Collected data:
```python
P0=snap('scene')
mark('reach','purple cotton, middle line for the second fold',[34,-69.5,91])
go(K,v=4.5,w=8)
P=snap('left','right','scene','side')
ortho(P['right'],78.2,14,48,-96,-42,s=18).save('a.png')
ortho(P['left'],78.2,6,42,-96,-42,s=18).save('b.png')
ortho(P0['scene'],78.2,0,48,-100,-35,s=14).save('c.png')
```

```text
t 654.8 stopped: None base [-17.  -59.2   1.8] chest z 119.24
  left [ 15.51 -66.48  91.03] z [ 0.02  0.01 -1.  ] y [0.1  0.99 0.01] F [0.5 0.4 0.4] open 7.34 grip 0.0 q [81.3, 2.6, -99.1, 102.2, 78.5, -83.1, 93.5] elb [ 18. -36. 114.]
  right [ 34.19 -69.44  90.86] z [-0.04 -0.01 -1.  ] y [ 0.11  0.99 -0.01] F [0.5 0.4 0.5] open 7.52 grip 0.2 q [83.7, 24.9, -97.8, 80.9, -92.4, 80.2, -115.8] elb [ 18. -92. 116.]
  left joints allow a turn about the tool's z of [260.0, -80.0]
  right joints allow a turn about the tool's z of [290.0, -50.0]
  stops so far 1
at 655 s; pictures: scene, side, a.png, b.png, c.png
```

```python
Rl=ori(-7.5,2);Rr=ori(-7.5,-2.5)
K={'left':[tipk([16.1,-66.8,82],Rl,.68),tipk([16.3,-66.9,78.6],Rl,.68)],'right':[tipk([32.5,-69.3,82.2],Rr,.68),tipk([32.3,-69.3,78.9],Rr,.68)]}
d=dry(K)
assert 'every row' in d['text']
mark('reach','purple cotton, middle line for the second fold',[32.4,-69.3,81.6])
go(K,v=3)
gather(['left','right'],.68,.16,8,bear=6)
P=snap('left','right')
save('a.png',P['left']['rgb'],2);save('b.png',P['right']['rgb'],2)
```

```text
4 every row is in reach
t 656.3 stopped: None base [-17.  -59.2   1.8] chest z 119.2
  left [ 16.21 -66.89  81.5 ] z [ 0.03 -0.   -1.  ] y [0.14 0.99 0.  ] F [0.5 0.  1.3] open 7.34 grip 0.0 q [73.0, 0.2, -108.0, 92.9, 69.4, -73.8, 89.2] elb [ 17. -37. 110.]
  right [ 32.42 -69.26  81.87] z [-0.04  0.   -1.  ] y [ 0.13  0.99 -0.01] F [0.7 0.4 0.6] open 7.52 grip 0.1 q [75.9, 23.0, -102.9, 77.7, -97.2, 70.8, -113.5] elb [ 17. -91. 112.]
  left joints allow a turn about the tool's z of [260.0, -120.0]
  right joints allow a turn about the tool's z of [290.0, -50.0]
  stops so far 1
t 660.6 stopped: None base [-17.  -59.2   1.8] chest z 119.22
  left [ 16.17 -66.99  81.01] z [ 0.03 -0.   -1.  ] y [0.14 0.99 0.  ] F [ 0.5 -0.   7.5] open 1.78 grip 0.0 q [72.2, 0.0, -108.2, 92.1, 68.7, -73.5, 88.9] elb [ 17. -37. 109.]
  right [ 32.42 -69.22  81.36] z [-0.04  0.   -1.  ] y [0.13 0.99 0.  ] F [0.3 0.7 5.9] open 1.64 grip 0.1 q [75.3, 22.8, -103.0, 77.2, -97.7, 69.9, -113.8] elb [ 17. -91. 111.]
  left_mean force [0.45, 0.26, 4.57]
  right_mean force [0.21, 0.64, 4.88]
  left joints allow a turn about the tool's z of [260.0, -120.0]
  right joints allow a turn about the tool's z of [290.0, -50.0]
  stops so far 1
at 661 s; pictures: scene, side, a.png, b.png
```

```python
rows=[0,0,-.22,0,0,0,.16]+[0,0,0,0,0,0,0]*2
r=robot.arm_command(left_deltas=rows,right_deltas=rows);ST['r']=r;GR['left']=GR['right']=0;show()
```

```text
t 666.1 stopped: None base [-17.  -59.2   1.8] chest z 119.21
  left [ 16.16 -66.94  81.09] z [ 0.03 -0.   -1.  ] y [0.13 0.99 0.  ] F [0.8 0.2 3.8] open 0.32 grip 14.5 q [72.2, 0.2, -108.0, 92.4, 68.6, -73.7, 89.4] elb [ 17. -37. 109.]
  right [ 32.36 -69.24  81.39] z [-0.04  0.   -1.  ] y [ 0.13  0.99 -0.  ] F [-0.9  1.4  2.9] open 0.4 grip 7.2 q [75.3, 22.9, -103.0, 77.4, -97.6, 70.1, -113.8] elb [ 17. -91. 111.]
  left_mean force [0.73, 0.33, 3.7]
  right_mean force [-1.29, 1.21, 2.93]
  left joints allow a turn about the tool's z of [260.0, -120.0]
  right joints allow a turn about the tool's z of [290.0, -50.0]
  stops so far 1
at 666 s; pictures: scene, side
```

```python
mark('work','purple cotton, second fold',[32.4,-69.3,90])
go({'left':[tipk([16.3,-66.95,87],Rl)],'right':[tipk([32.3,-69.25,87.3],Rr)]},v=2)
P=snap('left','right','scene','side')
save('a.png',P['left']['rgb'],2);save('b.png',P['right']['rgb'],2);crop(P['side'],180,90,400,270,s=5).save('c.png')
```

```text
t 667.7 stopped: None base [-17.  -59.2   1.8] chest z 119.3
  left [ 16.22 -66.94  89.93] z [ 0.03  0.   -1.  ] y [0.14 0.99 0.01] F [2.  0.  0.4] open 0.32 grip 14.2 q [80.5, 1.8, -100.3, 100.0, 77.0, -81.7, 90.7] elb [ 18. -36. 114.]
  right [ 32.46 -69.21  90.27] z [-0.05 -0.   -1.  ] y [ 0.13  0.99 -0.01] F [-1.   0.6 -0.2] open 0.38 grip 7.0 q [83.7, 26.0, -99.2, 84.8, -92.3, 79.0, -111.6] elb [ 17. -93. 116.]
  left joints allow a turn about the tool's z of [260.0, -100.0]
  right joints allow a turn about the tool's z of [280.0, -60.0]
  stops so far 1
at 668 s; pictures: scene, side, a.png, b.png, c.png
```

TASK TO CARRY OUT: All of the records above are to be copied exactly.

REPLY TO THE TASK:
```python
P0=snap('scene')
mark('reach','purple cotton, middle line for the second fold',[34,-69.5,91])
go(K,v=4.5,w=8)
P=snap('left','right','scene','side')
ortho(P['right'],78.2,14,48,-96,-42,s=18).save('a.png')
ortho(P['left'],78.2,6,42,-96,-42,s=18).save('b.png')
ortho(P0['scene'],78.2,0,48,-100,-35,s=14).save('c.png')
```

```text
t 654.8 stopped: None base [-17.  -59.2   1.8] chest z 119.24
  left [ 15.51 -66.48  91.03] z [ 0.02  0.01 -1.  ] y [0.1  0.99 0.01] F [0.5 0.4 0.4] open 7.34 grip 0.0 q [81.3, 2.6, -99.1, 102.2, 78.5, -83.1, 93.5] elb [ 18. -36. 114.]
  right [ 34.19 -69.44  90.86] z [-0.04 -0.01 -1.  ] y [ 0.11  0.99 -0.01] F [0.5 0.4 0.5] open 7.52 grip 0.2 q [83.7, 24.9, -97.8, 80.9, -92.4, 80.2, -115.8] elb [ 18. -92. 116.]
  left joints allow a turn about the tool's z of [260.0, -80.0]
  right joints allow a turn about the tool's z of [290.0, -50.0]
  stops so far 1
at 655 s; pictures: scene, side, a.png, b.png, c.png
```

```python
Rl=ori(-7.5,2);Rr=ori(-7.5,-2.5)
K={'left':[tipk([16.1,-66.8,82],Rl,.68),tipk([16.3,-66.9,78.6],Rl,.68)],'right':[tipk([32.5,-69.3,82.2],Rr,.68),tipk([32.3,-69.3,78.9],Rr,.68)]}
d=dry(K)
assert 'every row' in d['text']
mark('reach','purple cotton, middle line for the second fold',[32.4,-69.3,81.6])
go(K,v=3)
gather(['left','right'],.68,.16,8,bear=6)
P=snap('left','right')
save('a.png',P['left']['rgb'],2);save('b.png',P['right']['rgb'],2)
```

```text
4 every row is in reach
t 656.3 stopped: None base [-17.  -59.2   1.8] chest z 119.2
  left [ 16.21 -66.89  81.5 ] z [ 0.03 -0.   -1.  ] y [0.14 0.99 0.  ] F [0.5 0.  1.3] open 7.34 grip 0.0 q [73.0, 0.2, -108.0, 92.9, 69.4, -73.8, 89.2] elb [ 17. -37. 110.]
  right [ 32.42 -69.26  81.87] z [-0.04  0.   -1.  ] y [ 0.13  0.99 -0.01] F [0.7 0.4 0.6] open 7.52 grip 0.1 q [75.9, 23.0, -102.9, 77.7, -97.2, 70.8, -113.5] elb [ 17. -91. 112.]
  left joints allow a turn about the tool's z of [260.0, -120.0]
  right joints allow a turn about the tool's z of [290.0, -50.0]
  stops so far 1
t 660.6 stopped: None base [-17.  -59.2   1.8] chest z 119.22
  left [ 16.17 -66.99  81.01] z [ 0.03 -0.   -1.  ] y [0.14 0.99 0.  ] F [ 0.5 -0.   7.5] open 1.78 grip 0.0 q [72.2, 0.0, -108.2, 92.1, 68.7, -73.5, 88.9] elb [ 17. -37. 109.]
  right [ 32.42 -69.22  81.36] z [-0.04  0.   -1.  ] y [0.13 0.99 0.  ] F [0.3 0.7 5.9] open 1.64 grip 0.1 q [75.3, 22.8, -103.0, 77.2, -97.7, 69.9, -113.8] elb [ 17. -91. 111.]
  left_mean force [0.45, 0.26, 4.57]
  right_mean force [0.21, 0.64, 4.88]
  left joints allow a turn about the tool's z of [260.0, -120.0]
  right joints allow a turn about the tool's z of [290.0, -50.0]
  stops so far 1
at 661 s; pictures: scene, side, a.png, b.png
```

```python
rows=[0,0,-.22,0,0,0,.16]+[0,0,0,0,0,0,0]*2
r=robot.arm_command(left_deltas=rows,right_deltas=rows);ST['r']=r;GR['left']=GR['right']=0;show()
```

```text
t 666.1 stopped: None base [-17.  -59.2   1.8] chest z 119.21
  left [ 16.16 -66.94  81.09] z [ 0.03 -0.   -1.  ] y [0.13 0.99 0.  ] F [0.8 0.2 3.8] open 0.32 grip 14.5 q [72.2, 0.2, -108.0, 92.4, 68.6, -73.7, 89.4] elb [ 17. -37. 109.]
  right [ 32.36 -69.24  81.39] z [-0.04  0.   -1.  ] y [ 0.13  0.99 -0.  ] F [-0.9  1.4  2.9] open 0.4 grip 7.2 q [75.3, 22.9, -103.0, 77.4, -97.6, 70.1, -113.8] elb [ 17. -91. 111.]
  left_mean force [0.73, 0.33, 3.7]
  right_mean force [-1.29, 1.21, 2.93]
  left joints allow a turn about the tool's z of [260.0, -120.0]
  right joints allow a turn about the tool's z of [290.0, -50.0]
  stops so far 1
at 666 s; pictures: scene, side
```

```python
mark('work','purple cotton, second fold',[32.4,-69.3,90])
go({'left':[tipk([16.3,-66.95,87],Rl)],'right':[tipk([32.3,-69.25,87.3],Rr)]},v=2)
P=snap('left','right','scene','side')
save('a.png',P['left']['rgb'],2);save('b.png',P['right']['rgb'],2);crop(P['side'],180,90,400,270,s=5).save('c.png')
```

```text
t 667.7 stopped: None base [-17.  -59.2   1.8] chest z 119.3
  left [ 16.22 -66.94  89.93] z [ 0.03  0.   -1.  ] y [0.14 0.99 0.01] F [2.  0.  0.4] open 0.32 grip 14.2 q [80.5, 1.8, -100.3, 100.0, 77.0, -81.7, 90.7] elb [ 18. -36. 114.]
  right [ 32.46 -69.21  90.27] z [-0.05 -0.   -1.  ] y [ 0.13  0.99 -0.01] F [-1.   0.6 -0.2] open 0.38 grip 7.0 q [83.7, 26.0, -99.2, 84.8, -92.3, 79.0, -111.6] elb [ 17. -93. 116.]
  left joints allow a turn about the tool's z of [260.0, -100.0]
  right joints allow a turn about the tool's z of [280.0, -60.0]
  stops so far 1
at 668 s; pictures: scene, side, a.png, b.png, c.png
```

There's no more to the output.